Yahoo has a wonderful 10 year net retrospective in celebration of their 10 years of existence. Nicely done in a 10×10 style.

The Origins of Cyberspace: A Library on the History of Computing, Networking & Telecommunications

Friday, February 4th, 2005

Christie’s - The Origins of Cyberspace: A Library on the History of Computing, Networking & Telecommunications
On the 23th of february Christie’s is having a big auction of digital history artifacts. I’ve put in a bid for a item - but i’m expecting a mass craze. Long time readers of this blog will easily be able spot the item in the catalogue.

21C3, The Usual Suspects December 27th to 29th 2004, Berlin

Thursday, December 2nd, 2004

21C3, The Usual Suspects December 27th to 29th 2004, Berlin. The European Hacker Conference.

Capturing the moment

Tuesday, November 16th, 2004

Capturing this moment in time beautifully!
Mike Kuniavsky really captures this moment in time with this blog post
“I look at this collection and try to identify what binds it together. The pattern that appears is a recognition of the complexity of the world, of the unpredictability of the world, of the incomprehensibility of the world, of the contingency of the world, of the time-based, sporadic, overwhelmingly confusing nature of the world.
What I realized while looking at this list is that we are awakening to the fact that the more we know of the world, the more we know how little it follows simple rules. It’s all grey area.”

Linus Torvalds Philosophy

Monday, November 15th, 2004

Linux Times interviews Linus Torvalds
Linus Torvalds: Nobody should start to undertake a large project. You start with a small _trivial_ project, and you should never expect it to get large. If you do, you’ll just overdesign and generally think it is more important than it likely is at that stage. Or worse, you might be scared away by the sheer size of the work you envision.

So start small, and think about the details. Don’t think about some big picture and fancy design. If it doesn’t solve some fairly immediate need, it’s almost certainly over-designed. And don’t expect people to jump in and help you. That’s not how these things work. You need to get something half-way _useful_ first, and then others will say “hey, that _almost_ works for me”, and they’ll get involved in the project.

And if there is anything I’ve learnt from Linux, it’s that projects have a life of their own, and you should _not_ try to enforce your “vision” too strongly on them. Most often you’re wrong anyway, and if you’re not flexible and willing to take input from others (and willing to change direction when it turned out your vision was flawed), you’ll never get anything good done.

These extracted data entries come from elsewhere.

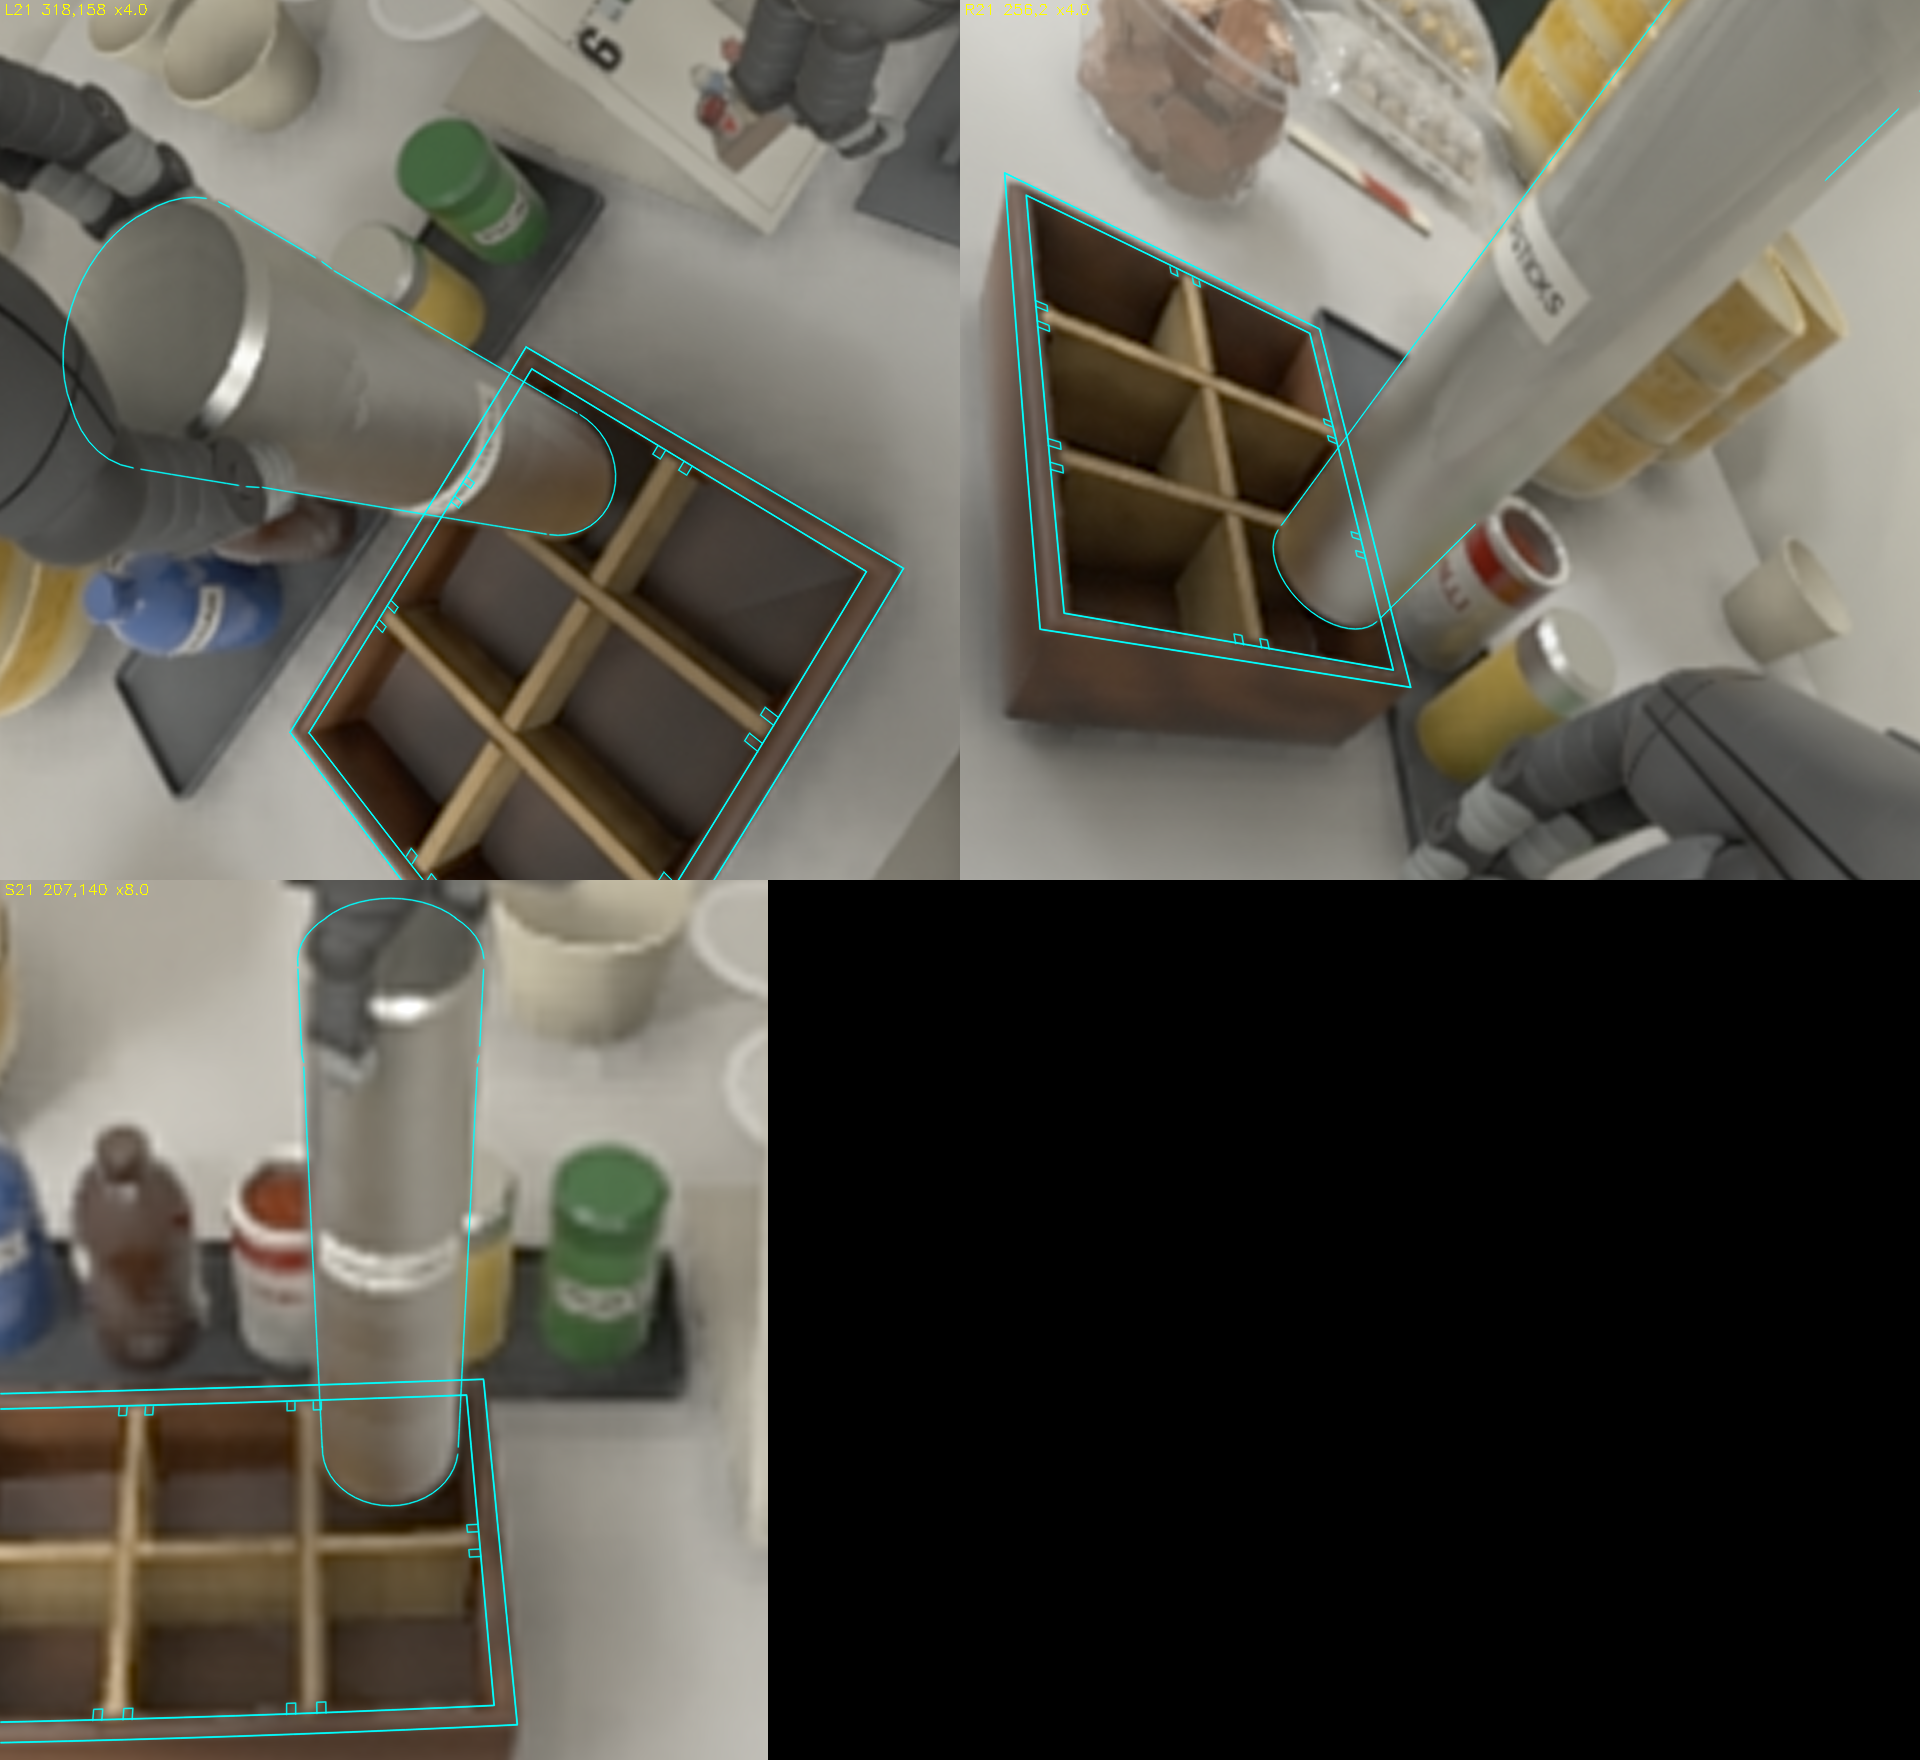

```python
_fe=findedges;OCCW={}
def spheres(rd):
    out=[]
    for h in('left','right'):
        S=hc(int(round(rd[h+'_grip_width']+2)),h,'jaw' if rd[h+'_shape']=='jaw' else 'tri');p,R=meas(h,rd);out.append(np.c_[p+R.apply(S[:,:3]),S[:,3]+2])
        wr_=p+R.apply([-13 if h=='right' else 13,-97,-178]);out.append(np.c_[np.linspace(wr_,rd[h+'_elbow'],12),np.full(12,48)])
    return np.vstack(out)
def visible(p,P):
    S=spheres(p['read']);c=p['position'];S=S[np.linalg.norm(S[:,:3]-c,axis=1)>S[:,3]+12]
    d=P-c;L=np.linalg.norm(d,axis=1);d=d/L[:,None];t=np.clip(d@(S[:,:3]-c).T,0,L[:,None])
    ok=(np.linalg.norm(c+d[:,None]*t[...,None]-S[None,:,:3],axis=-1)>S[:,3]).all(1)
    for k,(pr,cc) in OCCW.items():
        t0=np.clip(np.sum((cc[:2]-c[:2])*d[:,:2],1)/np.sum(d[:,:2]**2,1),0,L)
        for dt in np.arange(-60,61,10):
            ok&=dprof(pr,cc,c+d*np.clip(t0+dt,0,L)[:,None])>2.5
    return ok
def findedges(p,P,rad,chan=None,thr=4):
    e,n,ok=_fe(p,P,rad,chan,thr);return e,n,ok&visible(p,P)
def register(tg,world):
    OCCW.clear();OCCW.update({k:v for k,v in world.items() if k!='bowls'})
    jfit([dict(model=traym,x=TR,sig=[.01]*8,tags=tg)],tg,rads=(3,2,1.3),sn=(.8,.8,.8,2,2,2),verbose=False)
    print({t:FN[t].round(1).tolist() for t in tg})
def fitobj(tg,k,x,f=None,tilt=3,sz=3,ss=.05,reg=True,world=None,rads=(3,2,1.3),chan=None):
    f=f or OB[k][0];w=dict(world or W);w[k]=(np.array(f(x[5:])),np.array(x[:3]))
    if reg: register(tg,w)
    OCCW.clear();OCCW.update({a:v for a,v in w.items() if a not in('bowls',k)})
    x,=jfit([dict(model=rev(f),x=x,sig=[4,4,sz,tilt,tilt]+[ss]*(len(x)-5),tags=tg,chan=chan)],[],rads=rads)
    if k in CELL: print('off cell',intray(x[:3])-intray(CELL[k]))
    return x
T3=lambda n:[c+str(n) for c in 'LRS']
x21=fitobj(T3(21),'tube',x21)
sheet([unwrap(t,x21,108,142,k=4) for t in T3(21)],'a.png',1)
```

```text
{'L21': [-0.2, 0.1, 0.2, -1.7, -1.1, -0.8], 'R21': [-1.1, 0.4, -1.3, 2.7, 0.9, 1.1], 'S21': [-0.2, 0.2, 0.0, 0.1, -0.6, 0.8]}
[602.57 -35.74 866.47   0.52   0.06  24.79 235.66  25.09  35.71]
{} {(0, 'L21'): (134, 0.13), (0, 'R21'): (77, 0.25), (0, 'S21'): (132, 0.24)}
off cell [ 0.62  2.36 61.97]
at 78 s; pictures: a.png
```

In other words, be willing to admit your mistakes, and don’t expect to get anywhere big in any kind of short timeframe. I’ve been doing Linux for thirteen years, and I expect to do it for quite some time still. If I had _expected_ to do something that big, I’d never have started. It started out small and insignificant, and that’s how I thought about it.

The infinite loop of solutions

Thursday, November 11th, 2004

The infinite loop of solutions
New solutions creates new problems that needs new solutions.
Only through longterm thinking when creating new solutions can we sometimes improve a bit in each loop.
(the above probably has a fancy name when someone thought of it originally)

A PC Pioneer Decries the State of Computing

Friday, July 9th, 2004

Fortune: A PC Pioneer Decries the State of Computing. Great interview with Alan Kay [via evhead:
- “The computer revolution hasn’t started yet…we’re not even close to what we should have”
- “We’re running on fumes technologically today. The sad truth is that 20 years or so of commercialization have almost completely missed the point of what personal computing is about.”
- “You can read a document in Microsoft Word, and write a document in Microsoft Word. But the people who did web browsers I think were too lazy to do the authoring part.”
- “The primary task of the Internet is to connect every person to every other person.”